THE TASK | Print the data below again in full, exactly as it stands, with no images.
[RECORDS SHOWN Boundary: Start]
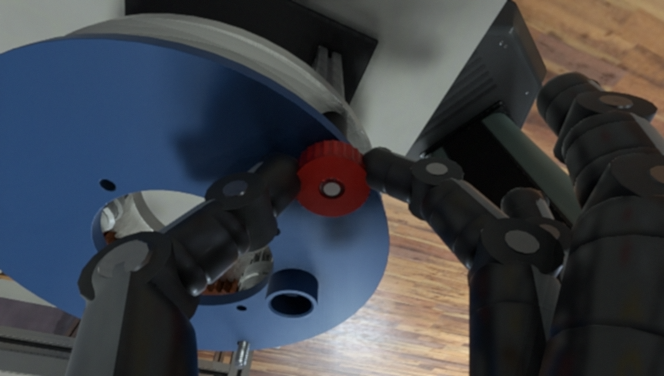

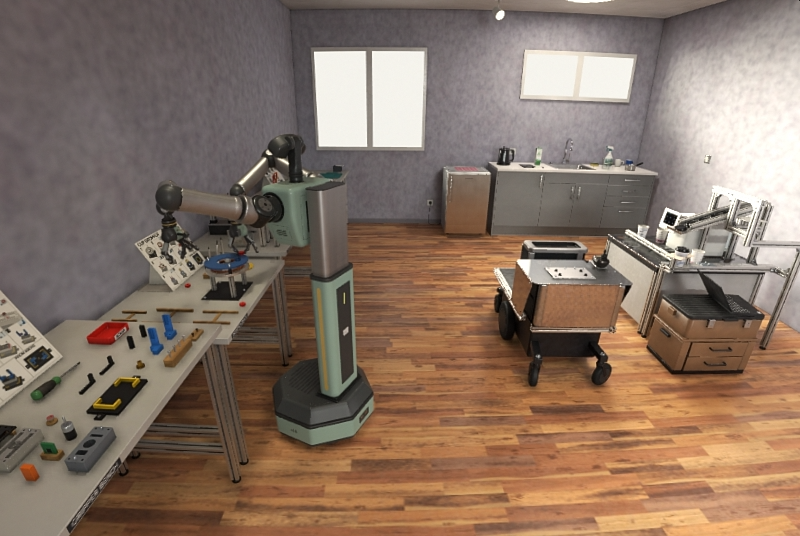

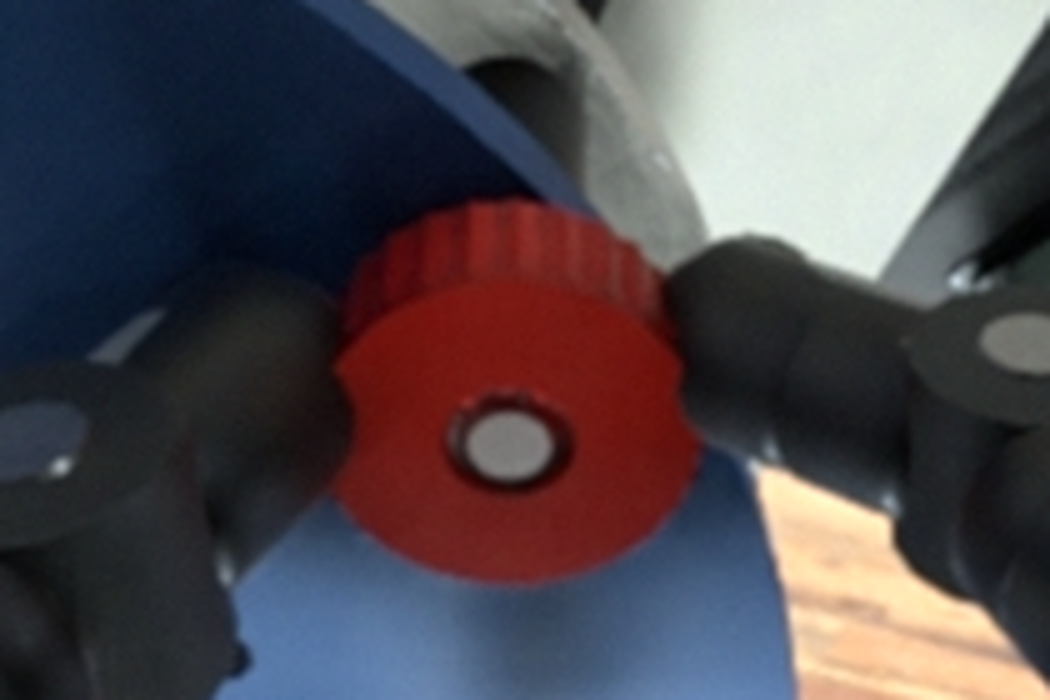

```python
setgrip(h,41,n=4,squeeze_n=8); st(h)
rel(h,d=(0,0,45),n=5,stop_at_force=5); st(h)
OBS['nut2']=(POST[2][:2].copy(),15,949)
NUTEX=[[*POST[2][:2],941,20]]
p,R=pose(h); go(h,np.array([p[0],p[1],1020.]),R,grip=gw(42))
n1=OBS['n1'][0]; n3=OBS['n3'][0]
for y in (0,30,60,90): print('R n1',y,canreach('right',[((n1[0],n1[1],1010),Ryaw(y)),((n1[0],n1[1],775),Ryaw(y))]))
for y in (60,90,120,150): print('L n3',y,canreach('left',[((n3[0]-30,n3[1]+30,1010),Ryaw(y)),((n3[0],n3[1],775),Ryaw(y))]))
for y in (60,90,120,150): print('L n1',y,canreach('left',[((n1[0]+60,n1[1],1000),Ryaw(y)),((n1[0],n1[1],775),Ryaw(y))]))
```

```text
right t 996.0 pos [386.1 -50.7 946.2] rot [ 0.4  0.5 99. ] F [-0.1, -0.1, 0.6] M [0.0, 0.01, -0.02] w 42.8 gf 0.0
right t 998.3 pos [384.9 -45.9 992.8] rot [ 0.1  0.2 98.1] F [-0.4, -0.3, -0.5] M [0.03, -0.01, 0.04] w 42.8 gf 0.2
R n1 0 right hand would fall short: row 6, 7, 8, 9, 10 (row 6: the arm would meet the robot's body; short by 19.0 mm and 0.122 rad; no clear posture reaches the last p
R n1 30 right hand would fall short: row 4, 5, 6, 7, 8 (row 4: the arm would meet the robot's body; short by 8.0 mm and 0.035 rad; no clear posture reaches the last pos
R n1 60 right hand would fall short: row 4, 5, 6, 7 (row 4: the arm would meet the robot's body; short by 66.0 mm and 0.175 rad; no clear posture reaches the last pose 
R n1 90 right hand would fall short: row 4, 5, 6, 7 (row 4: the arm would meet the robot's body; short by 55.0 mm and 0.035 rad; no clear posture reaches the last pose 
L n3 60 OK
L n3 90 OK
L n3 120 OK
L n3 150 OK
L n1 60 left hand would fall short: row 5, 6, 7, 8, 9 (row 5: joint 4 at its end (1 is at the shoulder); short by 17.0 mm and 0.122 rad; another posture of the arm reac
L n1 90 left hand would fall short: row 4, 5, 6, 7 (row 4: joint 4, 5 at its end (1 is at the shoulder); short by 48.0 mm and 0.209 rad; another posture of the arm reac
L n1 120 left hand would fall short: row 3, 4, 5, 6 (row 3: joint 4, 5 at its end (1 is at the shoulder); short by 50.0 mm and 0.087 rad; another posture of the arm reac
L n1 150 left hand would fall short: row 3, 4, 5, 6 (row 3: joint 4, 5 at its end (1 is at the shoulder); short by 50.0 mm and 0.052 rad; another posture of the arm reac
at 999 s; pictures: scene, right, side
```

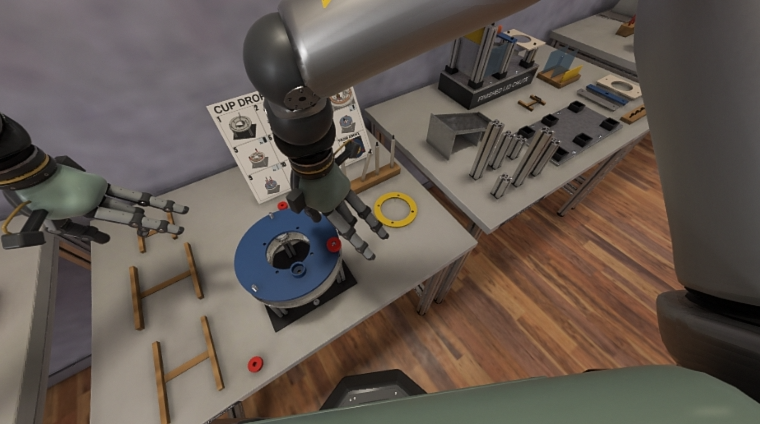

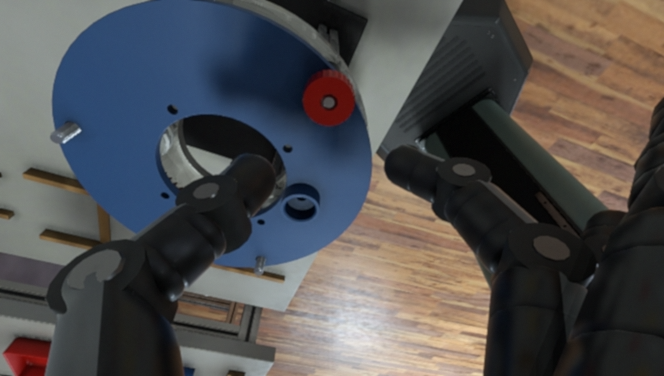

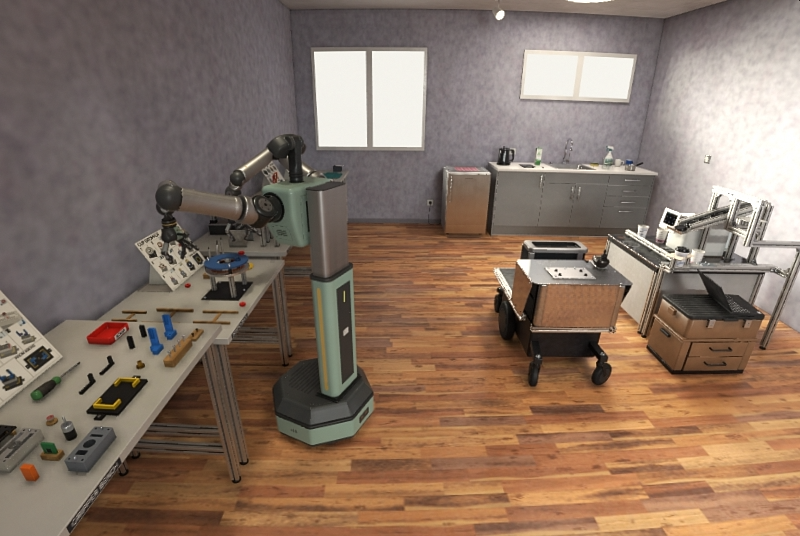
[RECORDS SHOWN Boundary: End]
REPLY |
```python
setgrip(h,41,n=4,squeeze_n=8); st(h)
rel(h,d=(0,0,45),n=5,stop_at_force=5); st(h)
OBS['nut2']=(POST[2][:2].copy(),15,949)
NUTEX=[[*POST[2][:2],941,20]]
p,R=pose(h); go(h,np.array([p[0],p[1],1020.]),R,grip=gw(42))
n1=OBS['n1'][0]; n3=OBS['n3'][0]
for y in (0,30,60,90): print('R n1',y,canreach('right',[((n1[0],n1[1],1010),Ryaw(y)),((n1[0],n1[1],775),Ryaw(y))]))
for y in (60,90,120,150): print('L n3',y,canreach('left',[((n3[0]-30,n3[1]+30,1010),Ryaw(y)),((n3[0],n3[1],775),Ryaw(y))]))
for y in (60,90,120,150): print('L n1',y,canreach('left',[((n1[0]+60,n1[1],1000),Ryaw(y)),((n1[0],n1[1],775),Ryaw(y))]))
```

```text
right t 996.0 pos [386.1 -50.7 946.2] rot [ 0.4  0.5 99. ] F [-0.1, -0.1, 0.6] M [0.0, 0.01, -0.02] w 42.8 gf 0.0
right t 998.3 pos [384.9 -45.9 992.8] rot [ 0.1  0.2 98.1] F [-0.4, -0.3, -0.5] M [0.03, -0.01, 0.04] w 42.8 gf 0.2
R n1 0 right hand would fall short: row 6, 7, 8, 9, 10 (row 6: the arm would meet the robot's body; short by 19.0 mm and 0.122 rad; no clear posture reaches the last p
R n1 30 right hand would fall short: row 4, 5, 6, 7, 8 (row 4: the arm would meet the robot's body; short by 8.0 mm and 0.035 rad; no clear posture reaches the last pos
R n1 60 right hand would fall short: row 4, 5, 6, 7 (row 4: the arm would meet the robot's body; short by 66.0 mm and 0.175 rad; no clear posture reaches the last pose 
R n1 90 right hand would fall short: row 4, 5, 6, 7 (row 4: the arm would meet the robot's body; short by 55.0 mm and 0.035 rad; no clear posture reaches the last pose 
L n3 60 OK
L n3 90 OK
L n3 120 OK
L n3 150 OK
L n1 60 left hand would fall short: row 5, 6, 7, 8, 9 (row 5: joint 4 at its end (1 is at the shoulder); short by 17.0 mm and 0.122 rad; another posture of the arm reac
L n1 90 left hand would fall short: row 4, 5, 6, 7 (row 4: joint 4, 5 at its end (1 is at the shoulder); short by 48.0 mm and 0.209 rad; another posture of the arm reac
L n1 120 left hand would fall short: row 3, 4, 5, 6 (row 3: joint 4, 5 at its end (1 is at the shoulder); short by 50.0 mm and 0.087 rad; another posture of the arm reac
L n1 150 left hand would fall short: row 3, 4, 5, 6 (row 3: joint 4, 5 at its end (1 is at the shoulder); short by 50.0 mm and 0.052 rad; another posture of the arm reac
at 999 s; pictures: scene, right, side
```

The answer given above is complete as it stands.